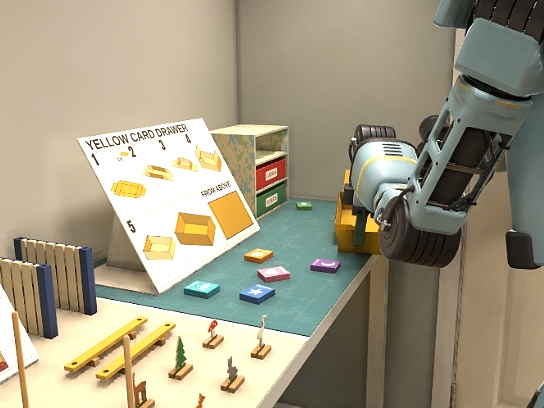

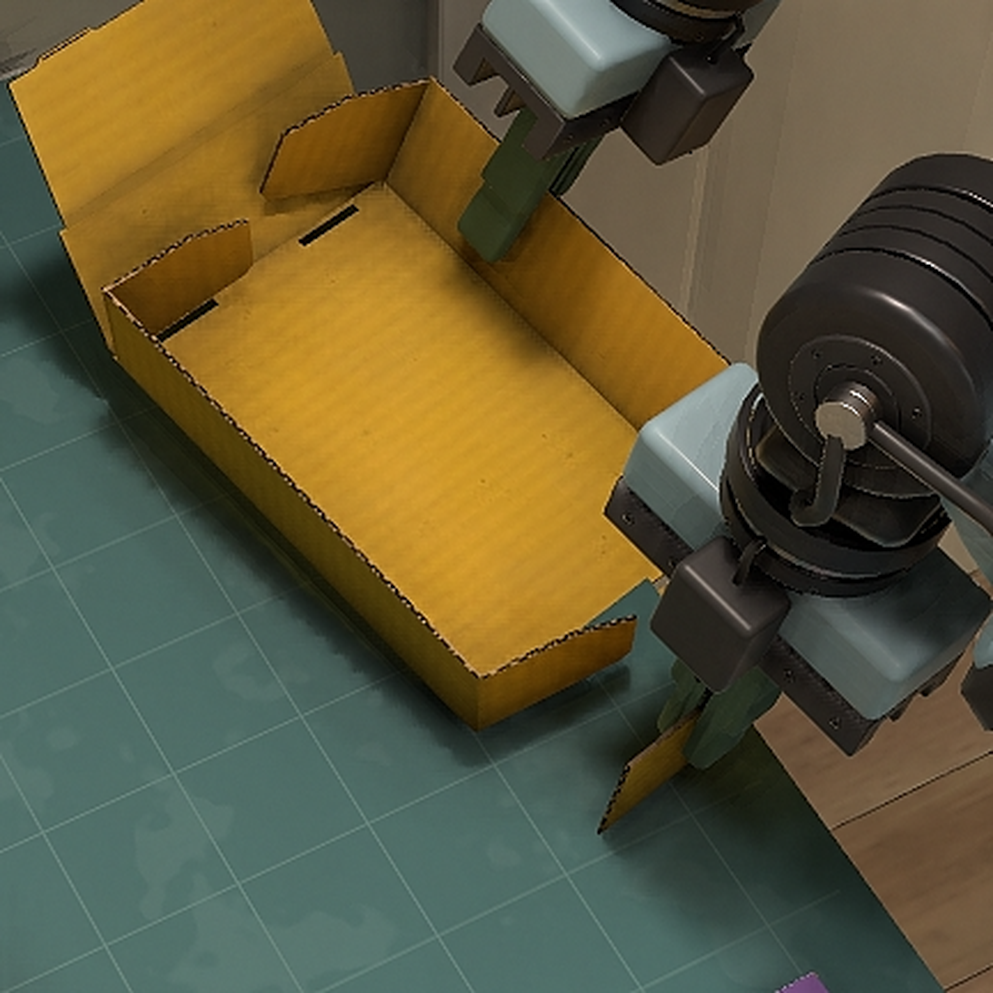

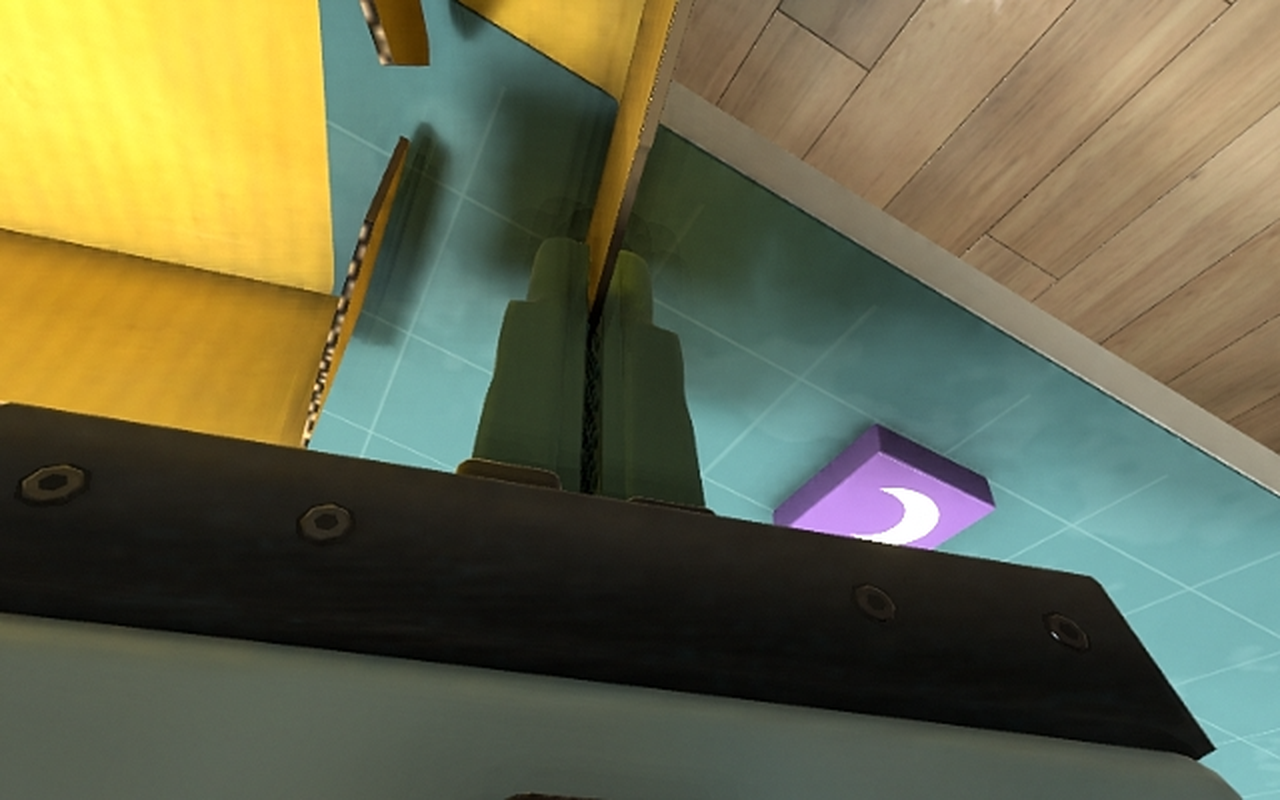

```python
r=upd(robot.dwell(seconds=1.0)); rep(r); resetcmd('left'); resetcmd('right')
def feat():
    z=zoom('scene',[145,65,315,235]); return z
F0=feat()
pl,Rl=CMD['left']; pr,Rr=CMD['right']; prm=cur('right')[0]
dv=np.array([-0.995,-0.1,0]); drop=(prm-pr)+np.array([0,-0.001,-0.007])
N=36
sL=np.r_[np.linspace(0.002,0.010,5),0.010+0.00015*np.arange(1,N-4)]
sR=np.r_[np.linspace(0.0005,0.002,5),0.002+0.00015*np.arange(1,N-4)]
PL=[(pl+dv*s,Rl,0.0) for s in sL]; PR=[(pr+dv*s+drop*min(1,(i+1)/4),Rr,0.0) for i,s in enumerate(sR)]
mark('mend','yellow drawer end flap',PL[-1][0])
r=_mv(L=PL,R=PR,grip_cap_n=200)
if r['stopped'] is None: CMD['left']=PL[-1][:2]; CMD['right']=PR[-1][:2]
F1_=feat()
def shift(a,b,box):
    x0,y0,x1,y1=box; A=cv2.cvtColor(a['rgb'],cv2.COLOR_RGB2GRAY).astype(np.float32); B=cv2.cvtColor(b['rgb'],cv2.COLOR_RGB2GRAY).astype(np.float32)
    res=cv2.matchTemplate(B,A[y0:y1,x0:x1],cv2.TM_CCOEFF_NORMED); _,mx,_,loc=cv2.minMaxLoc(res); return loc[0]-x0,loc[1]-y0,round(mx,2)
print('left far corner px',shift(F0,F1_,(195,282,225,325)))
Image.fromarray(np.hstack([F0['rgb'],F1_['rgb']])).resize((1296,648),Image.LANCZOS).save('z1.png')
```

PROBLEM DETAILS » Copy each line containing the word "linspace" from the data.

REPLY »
sL=np.r_[np.linspace(0.002,0.010,5),0.010+0.00015*np.arange(1,N-4)]
sR=np.r_[np.linspace(0.0005,0.002,5),0.002+0.00015*np.arange(1,N-4)]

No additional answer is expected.